Obstructive sleep apnea & cardiovascular disease links.

Obstructive sleep apnea & cardiovascular disease links.

According to a recent study, a major contributing component in the association between obstructive sleep apnea and elevated cardiovascular risk may be decreased blood oxygen levels.

More than 4,500 middle-aged and elderly persons conducted medical check-ins and sleep tests, and the researchers analyzed the data from these participants.

According to their theories, the source of this connection may be a significant drop in blood oxygen levels during sleep. This results in severe airway blockage.

When the upper airway becomes clogged while you’re sleeping, you develop obstructive sleep apnea. The airflow of the person is reduced or stopped as a result.

One’s likelihood of getting obstructive sleep apnea is affected by a number of things, such as:

  • obesity
  • extensive tonsils
  • undergoing alterations in hormone levels.

The most prevalent form of sleep-disordered breathing is obstructive sleep apnea. According to a study from 2020, one-seventh of adults worldwide are expected to develop sleep apnea.

Previous studies have shown that obstructive sleep apnea is linked to an increased risk of cardiovascular disease.

Sleep problems, including sleep apnea, significantly contribute to cardiovascular morbidity, as well as all-cause mortality,” Dr. Marishka Brown, head of the National Centre on Sleep Disorder Research (NCSDR), told specialists.

The relationship between obstructive sleep apnea and elevated cardiovascular risk is now the focus of a new investigation. It implies that low blood oxygen levels may be the reason of the connection.

Additional to the standard sleep apnea measurements

The Apnea Hypopnea Index (AHI) measures how many apneas or hypopneas a person has per hour of sleep. Apneas occur when breathing ceases or is diminished. The degree of obstructive sleep apnea can be determined using this traditional method.

According to Dr. Brown, “They use that for pretty much everything as far as this disorder, but what the research has been finding and really what this paper as well as strongly supporting is that there are other measures besides the use of the AHI as the primary diagnostic or prognostic for people with apnea.”

In the investigation, Dr. Brown was not involved. However, the National Heart, Lung, and Blood Institute (NHLBI), a division of the National Institutes of Health (NIH), which provided partial funding for this study, is home to the NCSDR.

In their publication describing the findings, researchers emphasize that the AHI does not offer data on the severity and duration of “ventilatory deficit, oxygen desaturation, and arousals.”

Different obstructive sleep apnea symptoms

To explain why certain persons with the disorder are more prone than others to develop cardiovascular disease or pass away, the researchers in this study detailed various physiological aspects of obstructive sleep apnea.

As Dr. Brown noted, “Recent research, especially over the past few years, has shown that patients with obstructive sleep apnea are quite heterogeneous, meaning that not all people who experience sleep apnea have the disorder for the same reason.”

To support personalized therapy, she said, “Trying to identify the mechanisms underlying obstructive sleep apnea for an individual is quite an imperative.”

The study looked at several physiological aspects of obstructive sleep apnea, including:

  • Hypoxic burden: During sleep, there is a decrease in blood oxygen levels, or hypoxic load.
  • Ventilatory burden: Breathing pauses brought on by airway blockage
  • Nighttime arousals: Arousals during the night, which occur when someone is startled awake by disrupted breathing.

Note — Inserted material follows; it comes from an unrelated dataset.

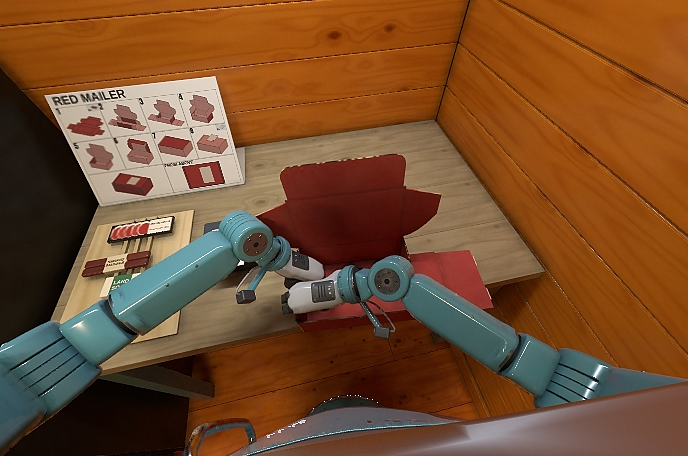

I think what they’re getting at here with these three different types of burdens from a conceptual standpoint, I can see how disruptions to sleep and in these forms might have different effects on your cardiovascular health,” said Dr. Yu-Ming Ni, a cardiologist, and lipidologist at the MemorialCare Heart and Vascular Institute at Orange Coast Medical Centre in Fountain Valley, California. He wasn’t a part of the investigation.

Effects on elderly and middle-aged people

More than 4,500 middle-aged and older adults who took part in the Multi-Ethnic Study of Atherosclerosis (MESA) and the Osteoporotic Fractures in Men Study (MrOS) provided data that the researchers analysed.

The NHLBI funded the MESA, which was created to research the features of preclinical cardiovascular disease. Researchers collected information from 1,973 men and women who took part in MESA for their investigation of the relationship between obstructive sleep apnea and cardiovascular risk. The individuals were followed for approximately 7 years, and the average participant age was 67.

2,627 men’s records from the MrOS study were used by the researchers. The subjects were followed for roughly 9 to 12 years, with an average age of 76. The MrOS project, which was supported by the NIH, sought to determine the risk factors for osteoporosis and bone fracture in older men.

Both research required participants to submit medical check-ups and thorough sleep evaluations. Participants were observed by researchers through 2018. A primary cardiovascular incident was experienced by about 110 MESA individuals and 382 MrOS participants, respectively.